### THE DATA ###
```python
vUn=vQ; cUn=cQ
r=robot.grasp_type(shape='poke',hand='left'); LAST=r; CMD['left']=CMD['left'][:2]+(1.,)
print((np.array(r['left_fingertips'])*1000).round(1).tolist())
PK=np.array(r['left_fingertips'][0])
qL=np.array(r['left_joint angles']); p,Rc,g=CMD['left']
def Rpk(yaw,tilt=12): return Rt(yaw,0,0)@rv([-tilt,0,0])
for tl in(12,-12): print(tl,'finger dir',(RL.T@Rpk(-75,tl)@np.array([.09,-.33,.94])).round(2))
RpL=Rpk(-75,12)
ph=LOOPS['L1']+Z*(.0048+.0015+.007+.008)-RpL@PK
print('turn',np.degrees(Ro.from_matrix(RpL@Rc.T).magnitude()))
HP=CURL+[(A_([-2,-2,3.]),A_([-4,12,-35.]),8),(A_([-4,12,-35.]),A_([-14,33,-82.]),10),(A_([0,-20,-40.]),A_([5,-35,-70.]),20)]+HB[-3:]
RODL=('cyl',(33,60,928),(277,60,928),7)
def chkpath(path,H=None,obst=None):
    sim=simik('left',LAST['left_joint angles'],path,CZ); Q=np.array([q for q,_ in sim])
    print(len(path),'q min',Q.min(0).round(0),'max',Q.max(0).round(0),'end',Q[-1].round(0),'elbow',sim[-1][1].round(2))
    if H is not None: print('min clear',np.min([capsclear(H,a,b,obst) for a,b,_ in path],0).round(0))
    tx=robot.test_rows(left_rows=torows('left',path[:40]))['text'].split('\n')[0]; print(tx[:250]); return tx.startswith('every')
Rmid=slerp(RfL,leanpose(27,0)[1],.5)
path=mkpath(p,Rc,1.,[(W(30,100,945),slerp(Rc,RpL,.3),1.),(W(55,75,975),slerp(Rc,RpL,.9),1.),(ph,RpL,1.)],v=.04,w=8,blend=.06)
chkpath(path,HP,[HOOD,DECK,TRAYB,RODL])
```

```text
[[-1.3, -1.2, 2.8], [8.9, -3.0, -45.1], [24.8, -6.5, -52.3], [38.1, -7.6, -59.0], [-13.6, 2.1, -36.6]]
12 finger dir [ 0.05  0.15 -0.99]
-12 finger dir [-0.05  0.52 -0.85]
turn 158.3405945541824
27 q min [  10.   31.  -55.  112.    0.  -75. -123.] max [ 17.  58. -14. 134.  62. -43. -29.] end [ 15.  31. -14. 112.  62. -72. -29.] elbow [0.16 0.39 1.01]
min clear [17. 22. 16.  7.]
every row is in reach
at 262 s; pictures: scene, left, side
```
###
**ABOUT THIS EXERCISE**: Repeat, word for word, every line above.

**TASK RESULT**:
```python
vUn=vQ; cUn=cQ
r=robot.grasp_type(shape='poke',hand='left'); LAST=r; CMD['left']=CMD['left'][:2]+(1.,)
print((np.array(r['left_fingertips'])*1000).round(1).tolist())
PK=np.array(r['left_fingertips'][0])
qL=np.array(r['left_joint angles']); p,Rc,g=CMD['left']
def Rpk(yaw,tilt=12): return Rt(yaw,0,0)@rv([-tilt,0,0])
for tl in(12,-12): print(tl,'finger dir',(RL.T@Rpk(-75,tl)@np.array([.09,-.33,.94])).round(2))
RpL=Rpk(-75,12)
ph=LOOPS['L1']+Z*(.0048+.0015+.007+.008)-RpL@PK
print('turn',np.degrees(Ro.from_matrix(RpL@Rc.T).magnitude()))
HP=CURL+[(A_([-2,-2,3.]),A_([-4,12,-35.]),8),(A_([-4,12,-35.]),A_([-14,33,-82.]),10),(A_([0,-20,-40.]),A_([5,-35,-70.]),20)]+HB[-3:]
RODL=('cyl',(33,60,928),(277,60,928),7)
def chkpath(path,H=None,obst=None):
    sim=simik('left',LAST['left_joint angles'],path,CZ); Q=np.array([q for q,_ in sim])
    print(len(path),'q min',Q.min(0).round(0),'max',Q.max(0).round(0),'end',Q[-1].round(0),'elbow',sim[-1][1].round(2))
    if H is not None: print('min clear',np.min([capsclear(H,a,b,obst) for a,b,_ in path],0).round(0))
    tx=robot.test_rows(left_rows=torows('left',path[:40]))['text'].split('\n')[0]; print(tx[:250]); return tx.startswith('every')
Rmid=slerp(RfL,leanpose(27,0)[1],.5)
path=mkpath(p,Rc,1.,[(W(30,100,945),slerp(Rc,RpL,.3),1.),(W(55,75,975),slerp(Rc,RpL,.9),1.),(ph,RpL,1.)],v=.04,w=8,blend=.06)
chkpath(path,HP,[HOOD,DECK,TRAYB,RODL])
```

```text
[[-1.3, -1.2, 2.8], [8.9, -3.0, -45.1], [24.8, -6.5, -52.3], [38.1, -7.6, -59.0], [-13.6, 2.1, -36.6]]
12 finger dir [ 0.05  0.15 -0.99]
-12 finger dir [-0.05  0.52 -0.85]
turn 158.3405945541824
27 q min [  10.   31.  -55.  112.    0.  -75. -123.] max [ 17.  58. -14. 134.  62. -43. -29.] end [ 15.  31. -14. 112.  62. -72. -29.] elbow [0.16 0.39 1.01]
min clear [17. 22. 16.  7.]
every row is in reach
at 262 s; pictures: scene, left, side
```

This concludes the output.